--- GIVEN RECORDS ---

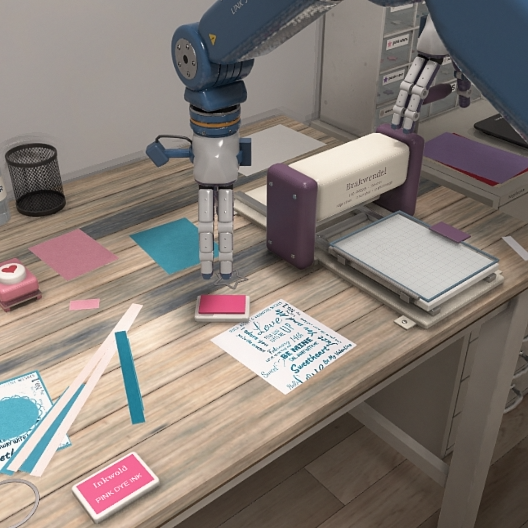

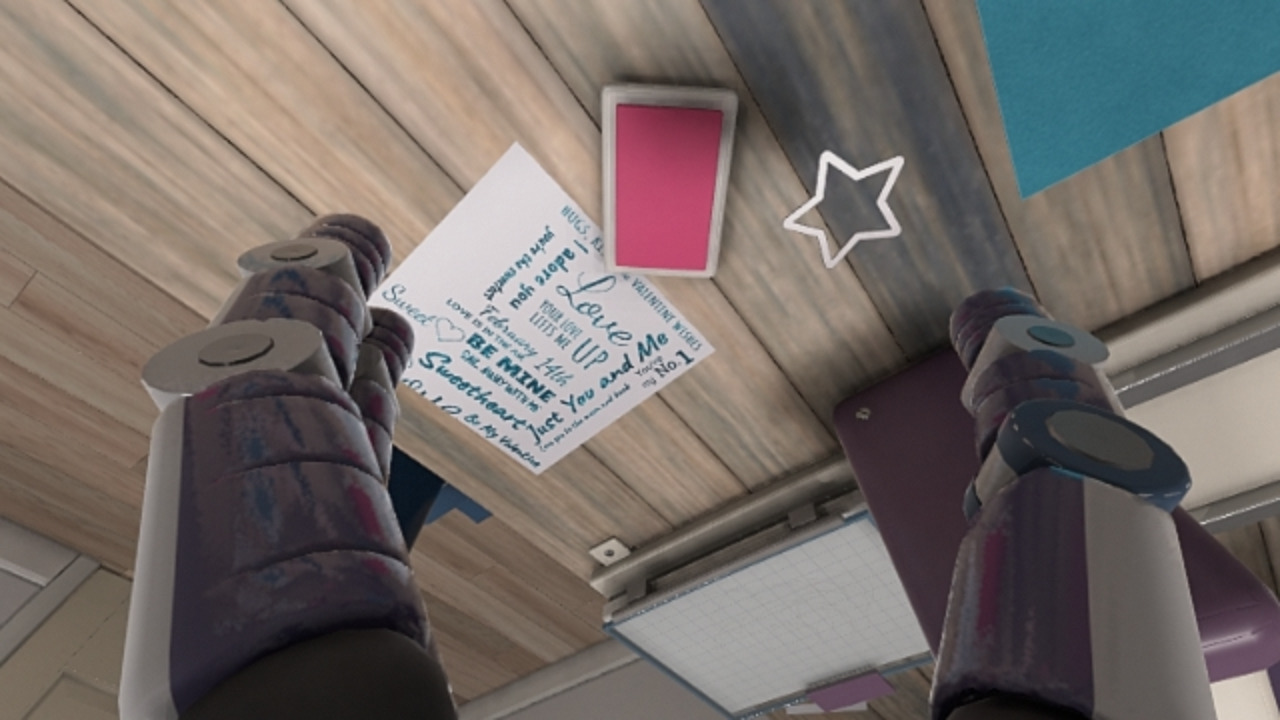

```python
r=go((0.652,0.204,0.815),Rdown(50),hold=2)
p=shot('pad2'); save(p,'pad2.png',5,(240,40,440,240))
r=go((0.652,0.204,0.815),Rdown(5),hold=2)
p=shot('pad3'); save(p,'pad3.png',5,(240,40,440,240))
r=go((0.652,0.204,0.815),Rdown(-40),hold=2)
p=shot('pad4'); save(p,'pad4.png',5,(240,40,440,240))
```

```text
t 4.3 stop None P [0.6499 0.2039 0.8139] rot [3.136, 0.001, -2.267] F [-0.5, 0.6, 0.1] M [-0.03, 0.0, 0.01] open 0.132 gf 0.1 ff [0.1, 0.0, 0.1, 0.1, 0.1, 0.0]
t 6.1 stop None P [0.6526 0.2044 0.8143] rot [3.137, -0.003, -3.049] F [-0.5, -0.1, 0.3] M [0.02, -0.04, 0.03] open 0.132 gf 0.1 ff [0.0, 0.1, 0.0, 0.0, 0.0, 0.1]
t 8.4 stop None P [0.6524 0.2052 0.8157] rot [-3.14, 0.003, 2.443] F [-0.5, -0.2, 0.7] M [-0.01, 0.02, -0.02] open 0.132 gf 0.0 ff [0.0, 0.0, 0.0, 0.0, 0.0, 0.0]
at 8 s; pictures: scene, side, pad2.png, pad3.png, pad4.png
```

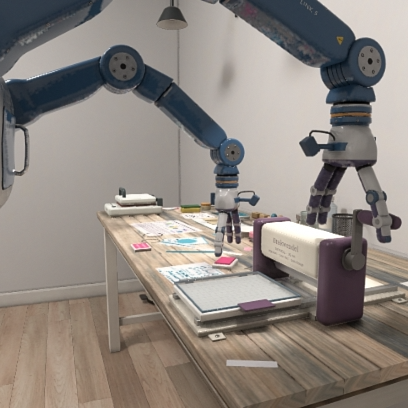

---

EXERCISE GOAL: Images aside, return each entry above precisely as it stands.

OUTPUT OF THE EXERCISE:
```python
r=go((0.652,0.204,0.815),Rdown(50),hold=2)
p=shot('pad2'); save(p,'pad2.png',5,(240,40,440,240))
r=go((0.652,0.204,0.815),Rdown(5),hold=2)
p=shot('pad3'); save(p,'pad3.png',5,(240,40,440,240))
r=go((0.652,0.204,0.815),Rdown(-40),hold=2)
p=shot('pad4'); save(p,'pad4.png',5,(240,40,440,240))
```

```text
t 4.3 stop None P [0.6499 0.2039 0.8139] rot [3.136, 0.001, -2.267] F [-0.5, 0.6, 0.1] M [-0.03, 0.0, 0.01] open 0.132 gf 0.1 ff [0.1, 0.0, 0.1, 0.1, 0.1, 0.0]
t 6.1 stop None P [0.6526 0.2044 0.8143] rot [3.137, -0.003, -3.049] F [-0.5, -0.1, 0.3] M [0.02, -0.04, 0.03] open 0.132 gf 0.1 ff [0.0, 0.1, 0.0, 0.0, 0.0, 0.1]
t 8.4 stop None P [0.6524 0.2052 0.8157] rot [-3.14, 0.003, 2.443] F [-0.5, -0.2, 0.7] M [-0.01, 0.02, -0.02] open 0.132 gf 0.0 ff [0.0, 0.0, 0.0, 0.0, 0.0, 0.0]
at 8 s; pictures: scene, side, pad2.png, pad3.png, pad4.png
```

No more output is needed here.